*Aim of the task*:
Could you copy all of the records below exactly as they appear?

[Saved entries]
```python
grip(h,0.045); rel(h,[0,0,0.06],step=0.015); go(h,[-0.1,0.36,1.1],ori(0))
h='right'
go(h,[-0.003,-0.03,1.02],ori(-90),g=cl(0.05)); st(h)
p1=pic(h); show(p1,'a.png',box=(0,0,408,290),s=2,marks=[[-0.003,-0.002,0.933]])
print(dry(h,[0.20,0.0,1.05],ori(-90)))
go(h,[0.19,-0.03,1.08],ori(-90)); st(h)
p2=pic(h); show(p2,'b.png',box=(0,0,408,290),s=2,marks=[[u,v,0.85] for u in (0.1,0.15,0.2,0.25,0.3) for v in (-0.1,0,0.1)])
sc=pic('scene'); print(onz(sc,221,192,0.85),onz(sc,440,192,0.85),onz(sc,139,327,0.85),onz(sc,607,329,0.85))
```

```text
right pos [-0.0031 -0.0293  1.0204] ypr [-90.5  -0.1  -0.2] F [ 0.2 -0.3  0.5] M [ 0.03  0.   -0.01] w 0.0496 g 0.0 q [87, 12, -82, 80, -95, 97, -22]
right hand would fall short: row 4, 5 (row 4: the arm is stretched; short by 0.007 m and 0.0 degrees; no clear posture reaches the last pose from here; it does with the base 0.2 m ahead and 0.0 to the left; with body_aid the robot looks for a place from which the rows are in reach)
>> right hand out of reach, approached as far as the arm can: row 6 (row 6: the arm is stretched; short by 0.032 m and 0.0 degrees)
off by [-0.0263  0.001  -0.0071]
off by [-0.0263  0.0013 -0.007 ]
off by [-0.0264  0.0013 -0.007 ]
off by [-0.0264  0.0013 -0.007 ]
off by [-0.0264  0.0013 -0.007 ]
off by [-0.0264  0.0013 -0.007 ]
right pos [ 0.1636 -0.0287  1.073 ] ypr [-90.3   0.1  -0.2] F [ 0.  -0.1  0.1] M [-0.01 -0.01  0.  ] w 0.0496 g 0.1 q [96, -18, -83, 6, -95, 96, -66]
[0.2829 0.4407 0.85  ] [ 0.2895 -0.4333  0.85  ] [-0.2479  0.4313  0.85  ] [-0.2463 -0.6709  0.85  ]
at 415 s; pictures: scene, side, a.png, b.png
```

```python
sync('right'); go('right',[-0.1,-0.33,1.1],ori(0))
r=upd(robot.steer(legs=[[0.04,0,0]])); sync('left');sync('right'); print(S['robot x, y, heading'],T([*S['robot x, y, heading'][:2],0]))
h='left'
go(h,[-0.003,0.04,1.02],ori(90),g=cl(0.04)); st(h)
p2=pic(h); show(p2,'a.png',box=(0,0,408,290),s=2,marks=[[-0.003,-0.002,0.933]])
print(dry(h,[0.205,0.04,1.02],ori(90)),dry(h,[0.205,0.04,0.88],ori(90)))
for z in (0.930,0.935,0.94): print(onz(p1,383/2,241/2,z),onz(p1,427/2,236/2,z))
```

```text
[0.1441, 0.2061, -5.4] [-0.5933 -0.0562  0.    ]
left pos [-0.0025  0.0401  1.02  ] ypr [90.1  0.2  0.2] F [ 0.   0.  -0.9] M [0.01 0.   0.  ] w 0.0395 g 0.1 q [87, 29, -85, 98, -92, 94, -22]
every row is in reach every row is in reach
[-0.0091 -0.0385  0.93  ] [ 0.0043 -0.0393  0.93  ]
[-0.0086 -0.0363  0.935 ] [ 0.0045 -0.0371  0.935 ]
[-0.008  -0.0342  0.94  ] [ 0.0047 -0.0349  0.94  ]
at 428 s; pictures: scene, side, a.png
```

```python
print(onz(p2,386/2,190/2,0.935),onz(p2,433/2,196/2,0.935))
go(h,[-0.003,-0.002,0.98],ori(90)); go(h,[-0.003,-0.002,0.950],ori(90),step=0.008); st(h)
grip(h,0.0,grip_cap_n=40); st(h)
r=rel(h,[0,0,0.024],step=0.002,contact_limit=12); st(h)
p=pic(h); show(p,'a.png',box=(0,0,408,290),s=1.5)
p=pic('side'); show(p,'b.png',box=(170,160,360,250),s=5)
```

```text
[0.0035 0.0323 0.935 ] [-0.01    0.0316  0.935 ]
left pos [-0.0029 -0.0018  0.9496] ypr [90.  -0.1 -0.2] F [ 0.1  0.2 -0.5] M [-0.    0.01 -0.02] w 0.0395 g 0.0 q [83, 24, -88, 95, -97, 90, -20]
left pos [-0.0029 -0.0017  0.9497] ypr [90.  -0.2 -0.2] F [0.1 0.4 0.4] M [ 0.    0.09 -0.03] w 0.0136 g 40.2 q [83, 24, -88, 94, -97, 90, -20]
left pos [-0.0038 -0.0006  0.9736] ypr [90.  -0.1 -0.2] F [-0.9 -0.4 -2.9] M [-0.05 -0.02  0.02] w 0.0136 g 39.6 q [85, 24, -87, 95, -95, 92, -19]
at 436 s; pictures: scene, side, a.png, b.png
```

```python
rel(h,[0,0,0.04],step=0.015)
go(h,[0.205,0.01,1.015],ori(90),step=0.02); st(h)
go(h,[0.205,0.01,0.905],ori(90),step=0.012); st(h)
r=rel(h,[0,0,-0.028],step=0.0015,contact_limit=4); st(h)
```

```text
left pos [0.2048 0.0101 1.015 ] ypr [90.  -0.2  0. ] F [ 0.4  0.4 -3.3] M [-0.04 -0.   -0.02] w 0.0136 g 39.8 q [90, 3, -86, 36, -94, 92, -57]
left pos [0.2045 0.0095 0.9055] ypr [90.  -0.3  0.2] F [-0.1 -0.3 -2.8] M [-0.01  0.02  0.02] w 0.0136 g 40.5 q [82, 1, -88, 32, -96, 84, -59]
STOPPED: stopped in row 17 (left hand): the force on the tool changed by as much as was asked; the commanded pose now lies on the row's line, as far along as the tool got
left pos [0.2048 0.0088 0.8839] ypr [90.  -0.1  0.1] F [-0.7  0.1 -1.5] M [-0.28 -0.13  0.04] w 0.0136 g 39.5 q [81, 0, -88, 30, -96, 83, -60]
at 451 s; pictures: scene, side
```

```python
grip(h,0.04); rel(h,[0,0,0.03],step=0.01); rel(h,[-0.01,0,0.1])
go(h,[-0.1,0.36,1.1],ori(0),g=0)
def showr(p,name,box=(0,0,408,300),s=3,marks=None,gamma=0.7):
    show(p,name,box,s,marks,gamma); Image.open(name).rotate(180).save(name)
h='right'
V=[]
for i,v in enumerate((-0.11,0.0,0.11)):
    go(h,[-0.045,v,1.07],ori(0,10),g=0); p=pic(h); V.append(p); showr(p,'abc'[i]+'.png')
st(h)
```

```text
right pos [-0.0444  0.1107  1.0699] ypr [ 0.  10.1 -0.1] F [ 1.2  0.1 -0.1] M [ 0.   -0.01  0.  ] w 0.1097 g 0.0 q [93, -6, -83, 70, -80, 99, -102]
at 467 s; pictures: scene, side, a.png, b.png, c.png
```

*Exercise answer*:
```python
grip(h,0.045); rel(h,[0,0,0.06],step=0.015); go(h,[-0.1,0.36,1.1],ori(0))
h='right'
go(h,[-0.003,-0.03,1.02],ori(-90),g=cl(0.05)); st(h)
p1=pic(h); show(p1,'a.png',box=(0,0,408,290),s=2,marks=[[-0.003,-0.002,0.933]])
print(dry(h,[0.20,0.0,1.05],ori(-90)))
go(h,[0.19,-0.03,1.08],ori(-90)); st(h)
p2=pic(h); show(p2,'b.png',box=(0,0,408,290),s=2,marks=[[u,v,0.85] for u in (0.1,0.15,0.2,0.25,0.3) for v in (-0.1,0,0.1)])
sc=pic('scene'); print(onz(sc,221,192,0.85),onz(sc,440,192,0.85),onz(sc,139,327,0.85),onz(sc,607,329,0.85))
```

```text
right pos [-0.0031 -0.0293  1.0204] ypr [-90.5  -0.1  -0.2] F [ 0.2 -0.3  0.5] M [ 0.03  0.   -0.01] w 0.0496 g 0.0 q [87, 12, -82, 80, -95, 97, -22]
right hand would fall short: row 4, 5 (row 4: the arm is stretched; short by 0.007 m and 0.0 degrees; no clear posture reaches the last pose from here; it does with the base 0.2 m ahead and 0.0 to the left; with body_aid the robot looks for a place from which the rows are in reach)
>> right hand out of reach, approached as far as the arm can: row 6 (row 6: the arm is stretched; short by 0.032 m and 0.0 degrees)
off by [-0.0263  0.001  -0.0071]
off by [-0.0263  0.0013 -0.007 ]
off by [-0.0264  0.0013 -0.007 ]
off by [-0.0264  0.0013 -0.007 ]
off by [-0.0264  0.0013 -0.007 ]
off by [-0.0264  0.0013 -0.007 ]
right pos [ 0.1636 -0.0287  1.073 ] ypr [-90.3   0.1  -0.2] F [ 0.  -0.1  0.1] M [-0.01 -0.01  0.  ] w 0.0496 g 0.1 q [96, -18, -83, 6, -95, 96, -66]
[0.2829 0.4407 0.85  ] [ 0.2895 -0.4333  0.85  ] [-0.2479  0.4313  0.85  ] [-0.2463 -0.6709  0.85  ]
at 415 s; pictures: scene, side, a.png, b.png
```

```python
sync('right'); go('right',[-0.1,-0.33,1.1],ori(0))
r=upd(robot.steer(legs=[[0.04,0,0]])); sync('left');sync('right'); print(S['robot x, y, heading'],T([*S['robot x, y, heading'][:2],0]))
h='left'
go(h,[-0.003,0.04,1.02],ori(90),g=cl(0.04)); st(h)
p2=pic(h); show(p2,'a.png',box=(0,0,408,290),s=2,marks=[[-0.003,-0.002,0.933]])
print(dry(h,[0.205,0.04,1.02],ori(90)),dry(h,[0.205,0.04,0.88],ori(90)))
for z in (0.930,0.935,0.94): print(onz(p1,383/2,241/2,z),onz(p1,427/2,236/2,z))
```

```text
[0.1441, 0.2061, -5.4] [-0.5933 -0.0562  0.    ]
left pos [-0.0025  0.0401  1.02  ] ypr [90.1  0.2  0.2] F [ 0.   0.  -0.9] M [0.01 0.   0.  ] w 0.0395 g 0.1 q [87, 29, -85, 98, -92, 94, -22]
every row is in reach every row is in reach
[-0.0091 -0.0385  0.93  ] [ 0.0043 -0.0393  0.93  ]
[-0.0086 -0.0363  0.935 ] [ 0.0045 -0.0371  0.935 ]
[-0.008  -0.0342  0.94  ] [ 0.0047 -0.0349  0.94  ]
at 428 s; pictures: scene, side, a.png
```

```python
print(onz(p2,386/2,190/2,0.935),onz(p2,433/2,196/2,0.935))
go(h,[-0.003,-0.002,0.98],ori(90)); go(h,[-0.003,-0.002,0.950],ori(90),step=0.008); st(h)
grip(h,0.0,grip_cap_n=40); st(h)
r=rel(h,[0,0,0.024],step=0.002,contact_limit=12); st(h)
p=pic(h); show(p,'a.png',box=(0,0,408,290),s=1.5)
p=pic('side'); show(p,'b.png',box=(170,160,360,250),s=5)
```

```text
[0.0035 0.0323 0.935 ] [-0.01    0.0316  0.935 ]
left pos [-0.0029 -0.0018  0.9496] ypr [90.  -0.1 -0.2] F [ 0.1  0.2 -0.5] M [-0.    0.01 -0.02] w 0.0395 g 0.0 q [83, 24, -88, 95, -97, 90, -20]
left pos [-0.0029 -0.0017  0.9497] ypr [90.  -0.2 -0.2] F [0.1 0.4 0.4] M [ 0.    0.09 -0.03] w 0.0136 g 40.2 q [83, 24, -88, 94, -97, 90, -20]
left pos [-0.0038 -0.0006  0.9736] ypr [90.  -0.1 -0.2] F [-0.9 -0.4 -2.9] M [-0.05 -0.02  0.02] w 0.0136 g 39.6 q [85, 24, -87, 95, -95, 92, -19]
at 436 s; pictures: scene, side, a.png, b.png
```

```python
rel(h,[0,0,0.04],step=0.015)
go(h,[0.205,0.01,1.015],ori(90),step=0.02); st(h)
go(h,[0.205,0.01,0.905],ori(90),step=0.012); st(h)
r=rel(h,[0,0,-0.028],step=0.0015,contact_limit=4); st(h)
```

```text
left pos [0.2048 0.0101 1.015 ] ypr [90.  -0.2  0. ] F [ 0.4  0.4 -3.3] M [-0.04 -0.   -0.02] w 0.0136 g 39.8 q [90, 3, -86, 36, -94, 92, -57]
left pos [0.2045 0.0095 0.9055] ypr [90.  -0.3  0.2] F [-0.1 -0.3 -2.8] M [-0.01  0.02  0.02] w 0.0136 g 40.5 q [82, 1, -88, 32, -96, 84, -59]
STOPPED: stopped in row 17 (left hand): the force on the tool changed by as much as was asked; the commanded pose now lies on the row's line, as far along as the tool got
left pos [0.2048 0.0088 0.8839] ypr [90.  -0.1  0.1] F [-0.7  0.1 -1.5] M [-0.28 -0.13  0.04] w 0.0136 g 39.5 q [81, 0, -88, 30, -96, 83, -60]
at 451 s; pictures: scene, side
```

```python
grip(h,0.04); rel(h,[0,0,0.03],step=0.01); rel(h,[-0.01,0,0.1])
go(h,[-0.1,0.36,1.1],ori(0),g=0)
def showr(p,name,box=(0,0,408,300),s=3,marks=None,gamma=0.7):
    show(p,name,box,s,marks,gamma); Image.open(name).rotate(180).save(name)
h='right'
V=[]
for i,v in enumerate((-0.11,0.0,0.11)):
    go(h,[-0.045,v,1.07],ori(0,10),g=0); p=pic(h); V.append(p); showr(p,'abc'[i]+'.png')
st(h)
```

```text
right pos [-0.0444  0.1107  1.0699] ypr [ 0.  10.1 -0.1] F [ 1.2  0.1 -0.1] M [ 0.   -0.01  0.  ] w 0.1097 g 0.0 q [93, -6, -83, 70, -80, 99, -102]
at 467 s; pictures: scene, side, a.png, b.png, c.png
```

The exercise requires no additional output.